Highlights Archives
Meet the Teenie Weenies
Although largely forgotten today, the "Teenie Weenies" cartoons enchanted readers of all ages for more than 50 years. Created by William Donahey, the diminutive Teenie Weenies, a self-sufficient group of hardworking and courteous 2-inch-tall people, appeared in newspapers, books, and on a variety of licensed products between 1914 and 1970. Thirteen of Donahey's original Teenie Weenies drawings are the featured gallery this month from Wisconsin Historical Images, the Society's online image database.
Cartoonist William Donahey was born in Westchester, Ohio, on October 19, 1883. An introverted child, he spent much of his time alone creating an imaginative world of small, strange creatures that he later credited as the birthplace of the Teenie Weenies. Donahey's parents, noticing his creative streak, enrolled him in the Cleveland School of Art, hoping that he would follow his older brother into the newspaper illustration business. After graduating in 1903, Donahey worked briefly in advertising before joining the staff of the Cleveland Plain Dealer, where his brother was the political cartoonist and where he met his wife, columnist and children's writer, Mary Dickerson.

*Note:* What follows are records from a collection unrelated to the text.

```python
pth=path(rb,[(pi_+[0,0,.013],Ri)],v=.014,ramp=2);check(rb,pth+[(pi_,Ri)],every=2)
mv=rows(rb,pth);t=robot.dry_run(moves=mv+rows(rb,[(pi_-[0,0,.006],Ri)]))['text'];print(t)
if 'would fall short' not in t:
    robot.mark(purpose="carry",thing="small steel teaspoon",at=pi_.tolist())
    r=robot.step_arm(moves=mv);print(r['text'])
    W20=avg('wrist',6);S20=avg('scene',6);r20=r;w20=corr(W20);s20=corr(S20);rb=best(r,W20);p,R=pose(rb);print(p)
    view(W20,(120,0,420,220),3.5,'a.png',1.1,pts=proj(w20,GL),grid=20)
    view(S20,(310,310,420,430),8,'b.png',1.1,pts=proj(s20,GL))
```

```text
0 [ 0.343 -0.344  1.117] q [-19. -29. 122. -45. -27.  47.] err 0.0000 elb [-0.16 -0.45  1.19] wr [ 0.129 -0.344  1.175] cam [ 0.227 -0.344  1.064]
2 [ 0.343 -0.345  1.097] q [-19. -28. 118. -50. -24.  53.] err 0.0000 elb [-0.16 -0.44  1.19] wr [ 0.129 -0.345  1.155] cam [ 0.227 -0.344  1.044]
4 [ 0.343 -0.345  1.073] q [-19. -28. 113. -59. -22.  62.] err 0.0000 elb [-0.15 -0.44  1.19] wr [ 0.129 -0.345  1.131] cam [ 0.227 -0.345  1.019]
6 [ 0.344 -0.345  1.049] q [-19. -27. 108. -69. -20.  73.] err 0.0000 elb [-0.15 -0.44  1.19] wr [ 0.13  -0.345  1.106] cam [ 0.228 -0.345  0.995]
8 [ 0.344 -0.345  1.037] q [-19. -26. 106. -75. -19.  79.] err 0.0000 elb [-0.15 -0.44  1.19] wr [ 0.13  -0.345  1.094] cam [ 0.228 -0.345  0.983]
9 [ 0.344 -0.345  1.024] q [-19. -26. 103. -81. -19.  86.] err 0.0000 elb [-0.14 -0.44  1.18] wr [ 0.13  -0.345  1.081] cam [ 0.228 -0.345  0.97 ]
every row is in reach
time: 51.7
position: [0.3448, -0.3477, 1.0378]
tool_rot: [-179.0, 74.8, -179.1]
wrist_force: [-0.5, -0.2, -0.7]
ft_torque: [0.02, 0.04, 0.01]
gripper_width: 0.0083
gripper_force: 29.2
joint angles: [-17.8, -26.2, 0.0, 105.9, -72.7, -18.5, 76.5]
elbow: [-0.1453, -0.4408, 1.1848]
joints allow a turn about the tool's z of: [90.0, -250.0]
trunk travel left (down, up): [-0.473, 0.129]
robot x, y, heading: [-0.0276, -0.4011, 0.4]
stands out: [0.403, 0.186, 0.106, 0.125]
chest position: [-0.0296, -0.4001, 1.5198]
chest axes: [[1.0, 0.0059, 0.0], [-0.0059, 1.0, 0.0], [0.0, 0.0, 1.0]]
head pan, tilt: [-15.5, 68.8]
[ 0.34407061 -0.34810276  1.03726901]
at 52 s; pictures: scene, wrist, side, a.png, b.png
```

Donahey began specializing in children's cartoons while working for the Plain Dealer. His wife introduced him to some of the traditional children's stories he had missed as a child, such as Arabian Nights, Alice in Wonderland, and Mother Goose rhymes. Donahey started illustrating Mother Goose rhymes, preferring their gentle verses to what he considered the violence of contemporary children's stories. He also composed his own poems and stories. When the editor of the Chicago Tribune saw Donahey's original creations, he offered him a regular position as a cartoonist.
It was at the Chicago Tribune that Donahey created the Teenie Weenies. The Teenie Weenies stories consisted of one large illustration and accompanying text about the lives of some 40 characters that lived beneath a rosebush in structures made out of hats, an old boot, jugs, and a rusty tomato can. The first appeared in black and white on June 14, 1912. Color was quickly added and, in 1923, the feature moved to the regular Sunday comics section.
The Teenie Weenies proved so popular that it was soon syndicated in newspapers around the world. The characters also appeared in books, school primers and advertising, as well as on handkerchiefs, tin boxes, decals, dolls and clothing. Donahey also had a number of licensing agreements for his work with companies like Monarch Foods and Reid-Murdoch. Donahey poured most of his energy into his newspaper cartoons, though, retiring from the paper only a few months before his death in 1970.
The Teenie Weenies collection came to the Society after a librarian at the Newberry Library in Chicago informed then-Society Director Les Fishel in 1963 that Donahey had offered the collection to the Newberry. The librarian, Bill Towner, thought the collection would fit nicely into the Society's Mass Communications History Collections, which include some other cartoon collections. Fishel visited Donahey, and they agreed that the Society would be the proper repository for the collection. The first installment of Donahey's drawings arrived in October 1964, with additional drawings — and Donahey's papers — coming to the Society after Donahey's death in 1970.
In addition to this gallery, a selection of giclée print reproductions of Donahey's Teenie Weenies drawings are also on display on the fourth floor of Society's headquarters through April 2008. The exhibit, like the online gallery, represents only a fraction of the extensive collection of original Donahey drawings and other material held by the Society.